Mitten im Leben … innehalten

Multimedia-Projekt zu Leben und Tod, Lebensumbrüchen und Neubeginn

Wie vielfältig und kreativ der Umgang mit den gewollten und ungewollten Lebensumbrüchen sein kann, zeigt das multimediale Projekt Mitten im Leben … innehalten. An zwölf öffentlich zugänglichen Stationen in der City, Bergedorf und weiteren Orten in Hamburg regen Musik, Filme, Lesungen und Programme zum Innehalten an. Das multimediale Projekt ist weiterer Höhepunkt und Finale der Kulturreihe Mitten im Leben … von Hamburg Leuchtfeuer und der Körber-Stiftung über Leben und Tod, Lebensumbrüchen und Neubeginn.

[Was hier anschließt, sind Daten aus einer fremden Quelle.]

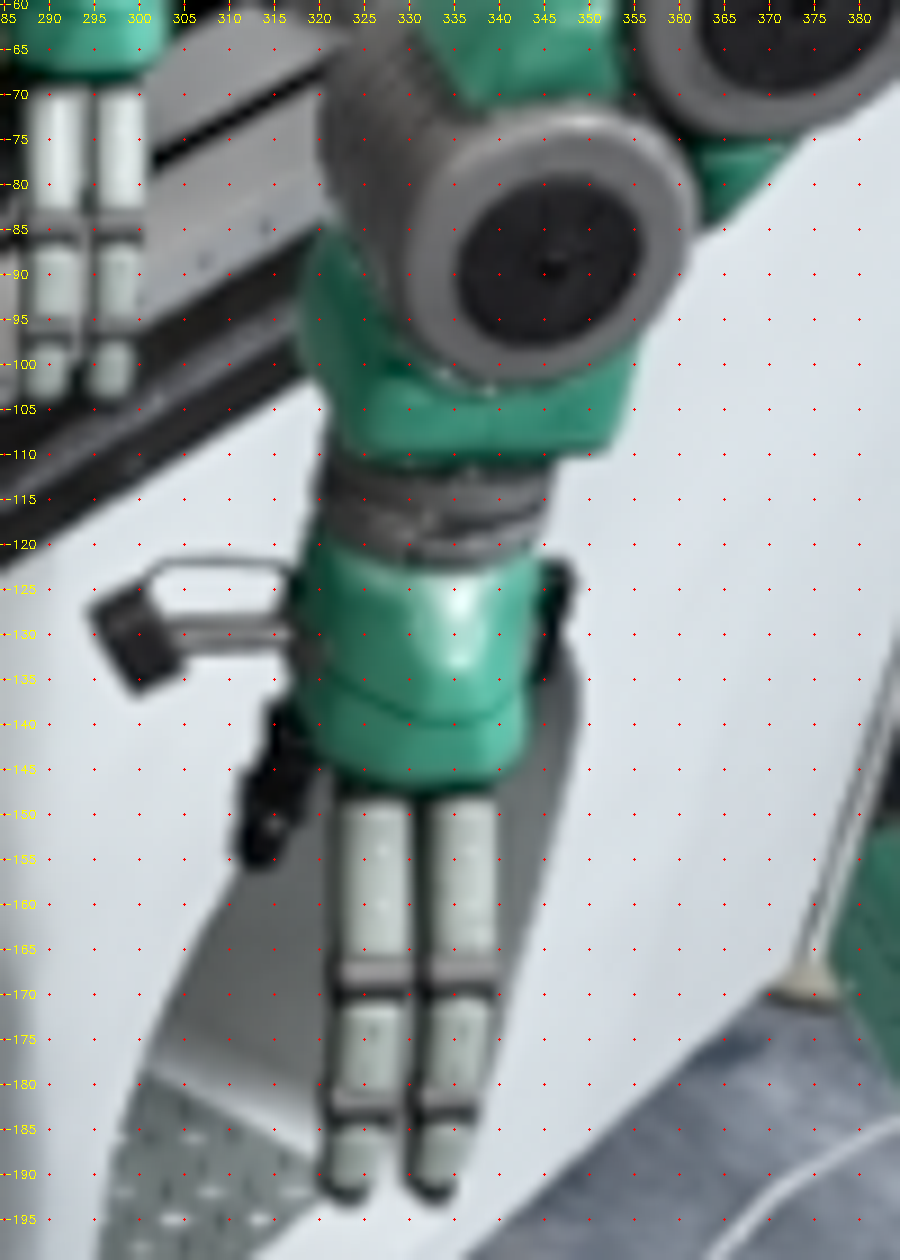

Vom 15. September bis zum 22. Oktober ist eine der zwölf Stationen im Haus im Park. Dort lädt die Web-App Der letzte Tag der Körber-Stiftung dazu ein sich spielerisch mit der eigenen Endlichkeit auseinanderzusetzen. Was wäre, wenn heute der letzte Tag deines Lebens wäre? Verschiedene Fragen regen die Besucherinnen und Besucher dazu an, sich Gedanken über Wünsche und Vorstellungen zu machen und so herauszufinden, was ihnen wirklich wichtig ist – und dies mit anderen zu teilen. Der letzte Tag bricht das Schweigen rund um Tod und Sterben. Denn der Tod bedeutet nicht nur Ende, Einschnitt und Umbruch. Der Tod kann auch ein Anlass sein zum Gespräch, das neue Perspektiven auf das Leben eröffnet. Was möchtest du unbedingt noch tun? Mit wem frühstückst du das letzte Mal – und warum? Welcher ist dein letzter Song? Fragen, die uns der oft so schwierigen Auseinandersetzung mit der Endlichkeit näherbringen – und so das Gespräch erleichtern. Die Web-App Der letzte Tag der Körber-Stiftung lädt dazu ein, sich diese und viele weitere Fragen zu stellen.